Type of data	Frequency domain FLIM data (.R64 files) acquired in live human cell nuclei co-expressing a histone FRET pair (H2B-eGFP and H2B-mCherry). The R64 file format contains in each pixel the corrected G versus S coordinate describing the donor fluorescence lifetime and the local donor intensity. The R64 file format can be directly opened and analysed in the software SimFCS developed at the Laboratory for Fluorescence Dynamics or imported into Matlab as a matrix via the provided Matlab script ‘Open_R64.m’. We also provide a Matlab script called ‘Phasor_FRET.m’ that extrapolates the FRET trajectory for a given unquenched donor and background phasor.
How data were acquired	FLIM data were acquired on an Olympus FV3000 laser scanning confocal microscope coupled to a pulsed 488 nm laser operated at 80 MHz and an ISS FastFLIM box for time resolved detection via the digital frequency domain (DFD) method. The ISS Vista vision software was used for instrument calibration as well as data acquisition and the SimFCS software was used for phasor transformation and data analysis.
Data format	Raw and graph
Parameters for data collection	The FLIM data were acquired in the donor channel (H2B-eGFP) since the fluorescence lifetime of the donor reports FRET interaction with the acceptor (H2B-mCherry) – our read out of nuclear wide chromatin compaction.
Description of data collection	The ISS FastFLIM box was first pre-calibrated against a fluorescence lifetime standard so that the saved FLIM acquisitions of histone FRET (.R64 files) are corrected and ready for phasor-based lifetime analysis (e.g., in SimFCS or Matlab).
Data source location	School of Physics, University of Melbourne, Melbourne, Australia.

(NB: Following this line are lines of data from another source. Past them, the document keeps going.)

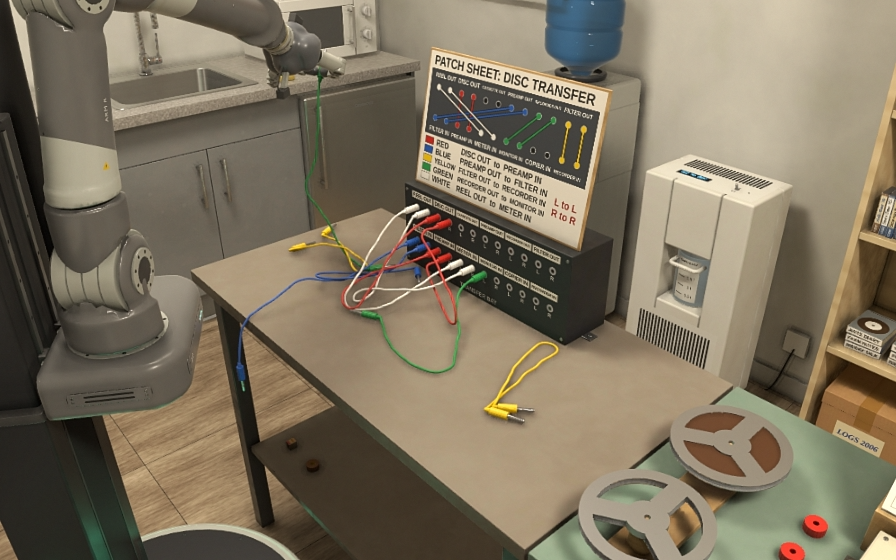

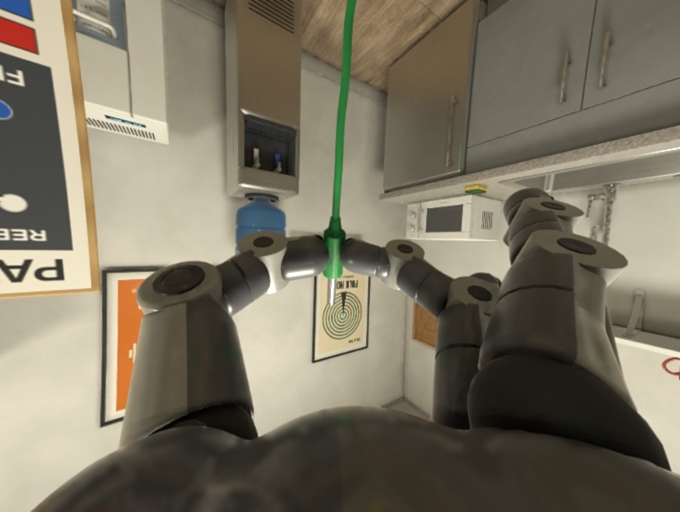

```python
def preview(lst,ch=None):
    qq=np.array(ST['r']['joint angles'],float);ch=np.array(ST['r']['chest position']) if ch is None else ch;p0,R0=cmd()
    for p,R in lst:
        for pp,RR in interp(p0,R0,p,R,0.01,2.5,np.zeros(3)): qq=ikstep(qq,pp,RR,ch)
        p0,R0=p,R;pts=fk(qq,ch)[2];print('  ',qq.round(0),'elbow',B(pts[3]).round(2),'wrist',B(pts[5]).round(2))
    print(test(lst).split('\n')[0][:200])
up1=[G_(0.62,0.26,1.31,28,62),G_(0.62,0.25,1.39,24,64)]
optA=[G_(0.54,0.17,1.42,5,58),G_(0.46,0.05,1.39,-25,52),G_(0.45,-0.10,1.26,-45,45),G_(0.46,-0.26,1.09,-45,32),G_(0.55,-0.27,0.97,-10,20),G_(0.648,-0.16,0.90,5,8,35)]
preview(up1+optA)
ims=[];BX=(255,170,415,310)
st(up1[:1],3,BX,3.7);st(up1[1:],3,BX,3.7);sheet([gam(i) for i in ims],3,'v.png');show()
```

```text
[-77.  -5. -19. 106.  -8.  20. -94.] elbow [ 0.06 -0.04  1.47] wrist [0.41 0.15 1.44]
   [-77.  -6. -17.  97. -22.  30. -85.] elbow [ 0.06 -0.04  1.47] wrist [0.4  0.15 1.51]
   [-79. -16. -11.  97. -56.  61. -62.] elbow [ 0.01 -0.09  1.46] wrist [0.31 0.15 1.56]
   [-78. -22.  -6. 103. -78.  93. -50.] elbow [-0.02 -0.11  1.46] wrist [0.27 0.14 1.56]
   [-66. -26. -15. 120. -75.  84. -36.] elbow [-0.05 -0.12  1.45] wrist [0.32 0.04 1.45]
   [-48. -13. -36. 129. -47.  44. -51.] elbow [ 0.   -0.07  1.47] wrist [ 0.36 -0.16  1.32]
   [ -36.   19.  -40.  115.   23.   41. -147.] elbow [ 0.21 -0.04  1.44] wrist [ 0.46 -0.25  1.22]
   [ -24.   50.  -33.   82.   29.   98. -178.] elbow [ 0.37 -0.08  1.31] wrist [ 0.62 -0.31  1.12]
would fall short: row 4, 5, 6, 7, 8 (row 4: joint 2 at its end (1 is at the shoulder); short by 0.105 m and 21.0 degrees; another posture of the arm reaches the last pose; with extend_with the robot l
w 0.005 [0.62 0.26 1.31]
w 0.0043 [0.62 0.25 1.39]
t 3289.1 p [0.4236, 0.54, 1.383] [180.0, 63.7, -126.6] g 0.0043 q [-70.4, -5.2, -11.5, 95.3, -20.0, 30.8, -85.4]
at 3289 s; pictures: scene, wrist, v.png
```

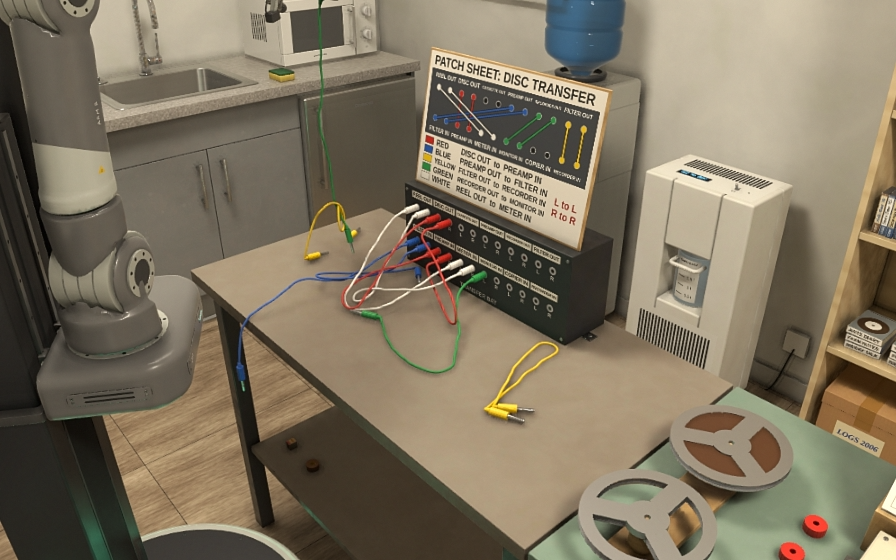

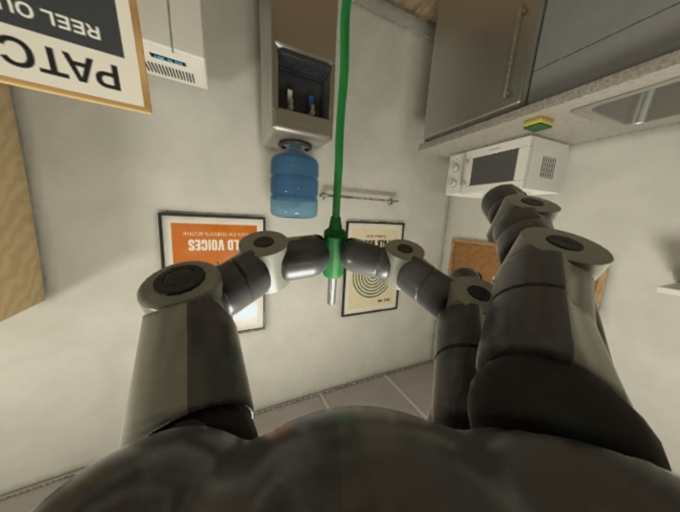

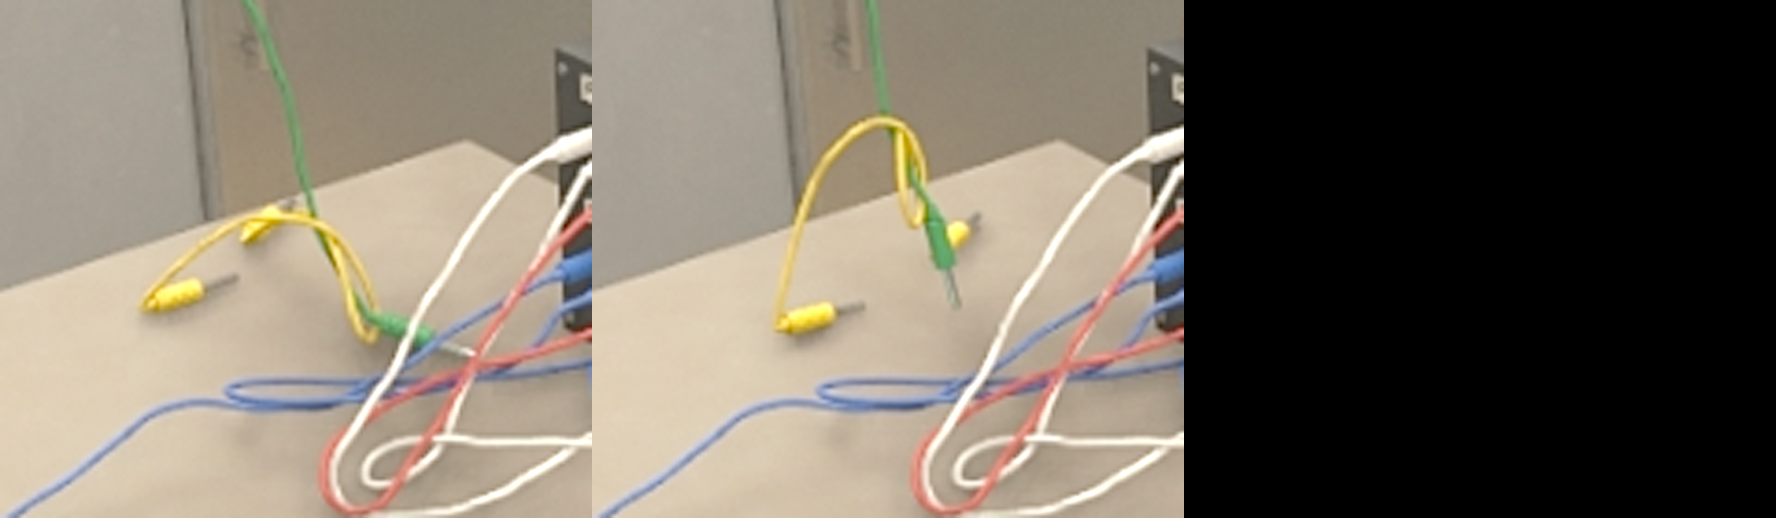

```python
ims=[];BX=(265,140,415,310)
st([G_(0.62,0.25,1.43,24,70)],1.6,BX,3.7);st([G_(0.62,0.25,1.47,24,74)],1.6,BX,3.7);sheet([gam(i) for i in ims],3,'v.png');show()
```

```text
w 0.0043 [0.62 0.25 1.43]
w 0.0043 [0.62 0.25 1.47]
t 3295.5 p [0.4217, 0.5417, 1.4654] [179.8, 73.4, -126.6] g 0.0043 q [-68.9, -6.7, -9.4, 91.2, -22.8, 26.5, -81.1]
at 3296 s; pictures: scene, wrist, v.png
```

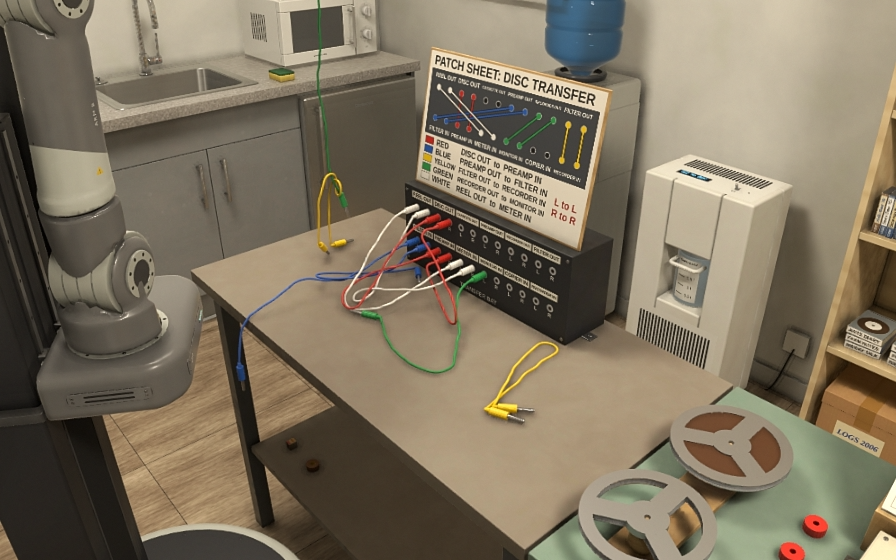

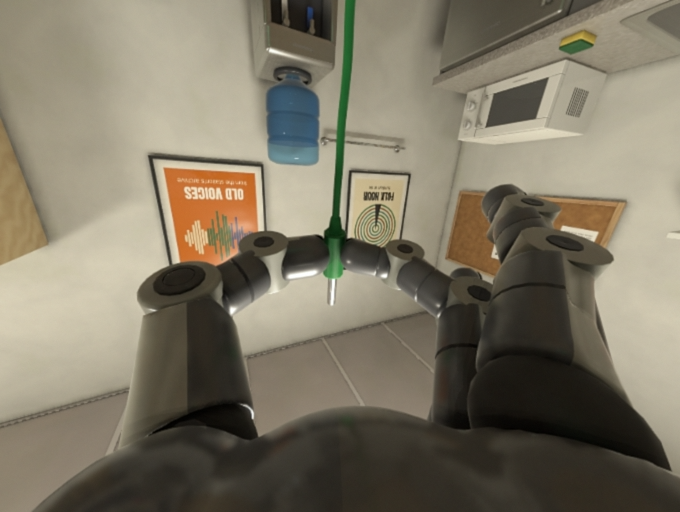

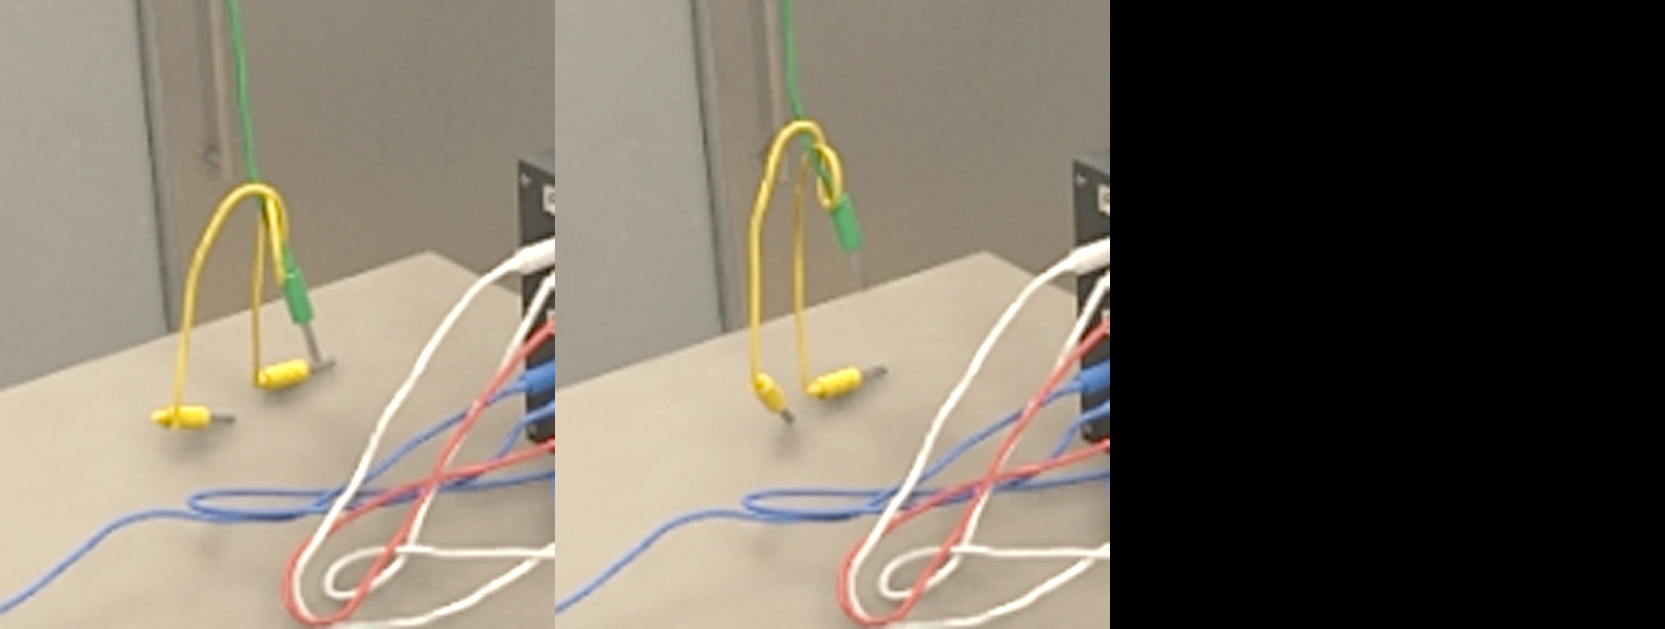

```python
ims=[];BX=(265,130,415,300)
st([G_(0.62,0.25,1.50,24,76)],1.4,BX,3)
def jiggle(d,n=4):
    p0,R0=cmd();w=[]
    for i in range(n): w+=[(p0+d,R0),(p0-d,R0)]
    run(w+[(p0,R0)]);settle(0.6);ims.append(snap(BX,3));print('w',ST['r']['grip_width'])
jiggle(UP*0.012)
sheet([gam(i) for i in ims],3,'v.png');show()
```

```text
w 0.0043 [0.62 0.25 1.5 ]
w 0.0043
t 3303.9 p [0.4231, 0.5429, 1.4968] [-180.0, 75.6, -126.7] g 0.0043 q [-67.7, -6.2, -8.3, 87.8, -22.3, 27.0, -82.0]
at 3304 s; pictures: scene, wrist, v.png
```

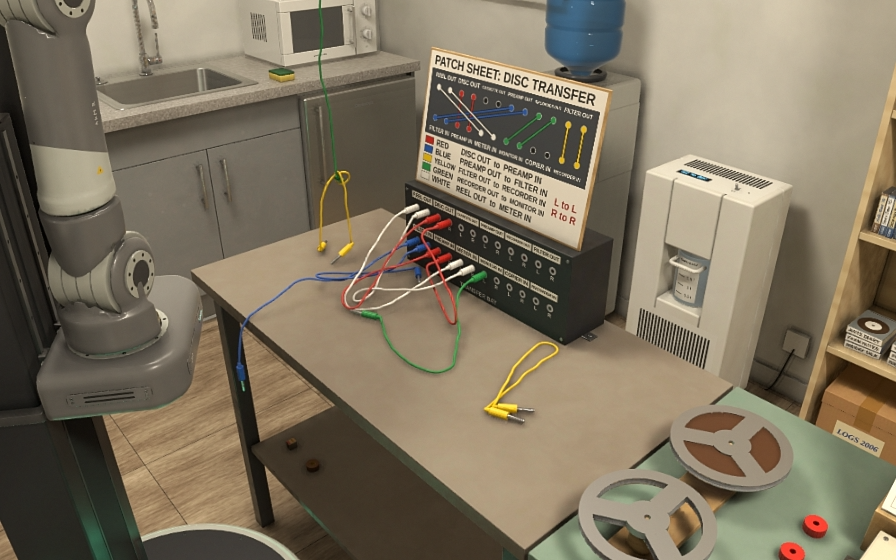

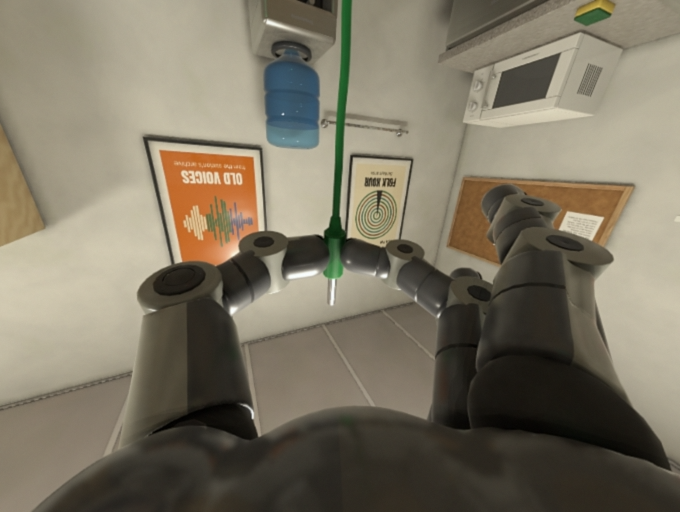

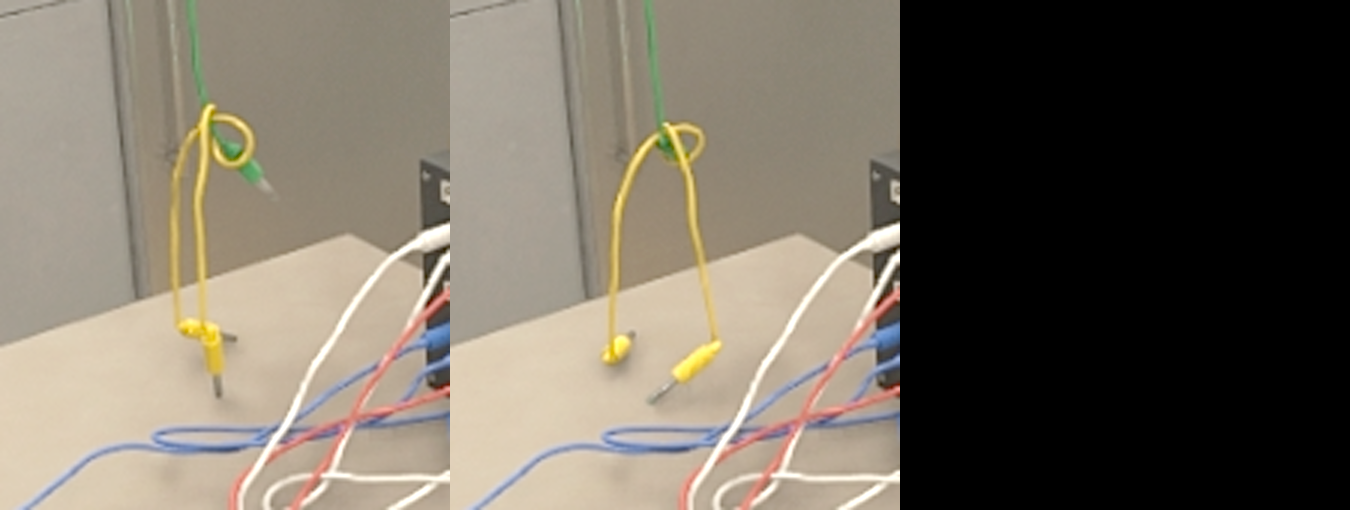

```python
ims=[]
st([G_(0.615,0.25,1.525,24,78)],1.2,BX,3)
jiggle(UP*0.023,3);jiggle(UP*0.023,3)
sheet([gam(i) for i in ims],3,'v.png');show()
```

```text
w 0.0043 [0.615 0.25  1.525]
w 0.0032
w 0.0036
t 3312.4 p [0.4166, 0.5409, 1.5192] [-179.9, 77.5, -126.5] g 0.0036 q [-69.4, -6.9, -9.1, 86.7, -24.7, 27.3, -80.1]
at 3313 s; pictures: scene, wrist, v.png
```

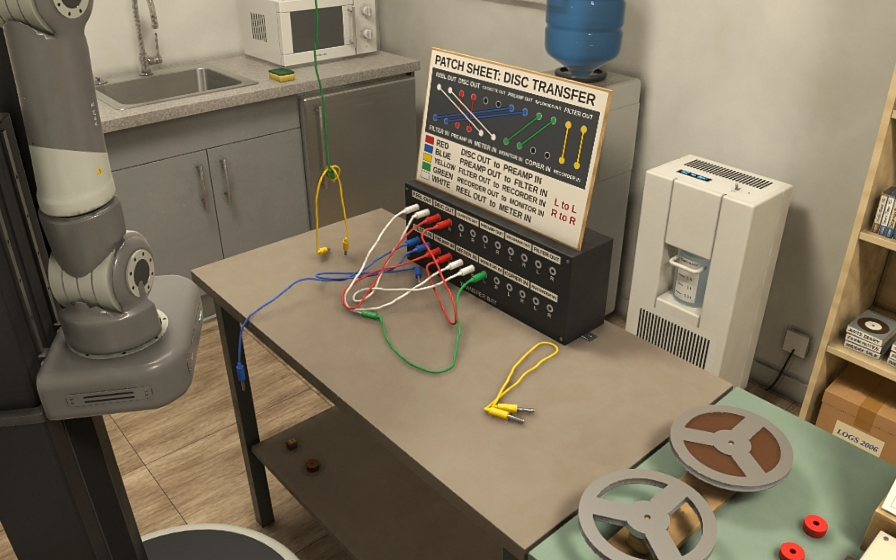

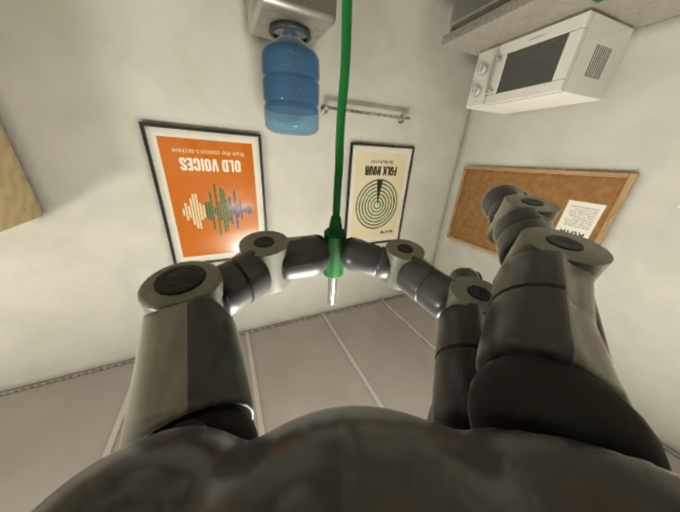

Data accessibility	The raw data files (.R64), Matlab code to open .R64 files (Open_R64.m) and script to extrapolate a specific donor-background phasor FRET trajectory (Phasor_FRET.m) are provided in the Data in Brief Dataverse, https://dataverse.harvard.edu/privateurl.xhtml?token=317d358d-2d23-466f-af12-b2b15c284c9cAll other data is with this article.
Related research article	Jieqiong Lou, Lorenzo Scipioni, Belinda K. Wright, Tara K. Bartolec, Jessie Zhang, V. Pragathi Masamsetti, Katharina Gaus, Enrico Gratton, Anthony J. Cesare, and Elizabeth Hinde. 2019. Phasor histone FLIM-FRET microscopy quantifies spatiotemporal rearrangement of chromatin architecture during the DNA damage response’.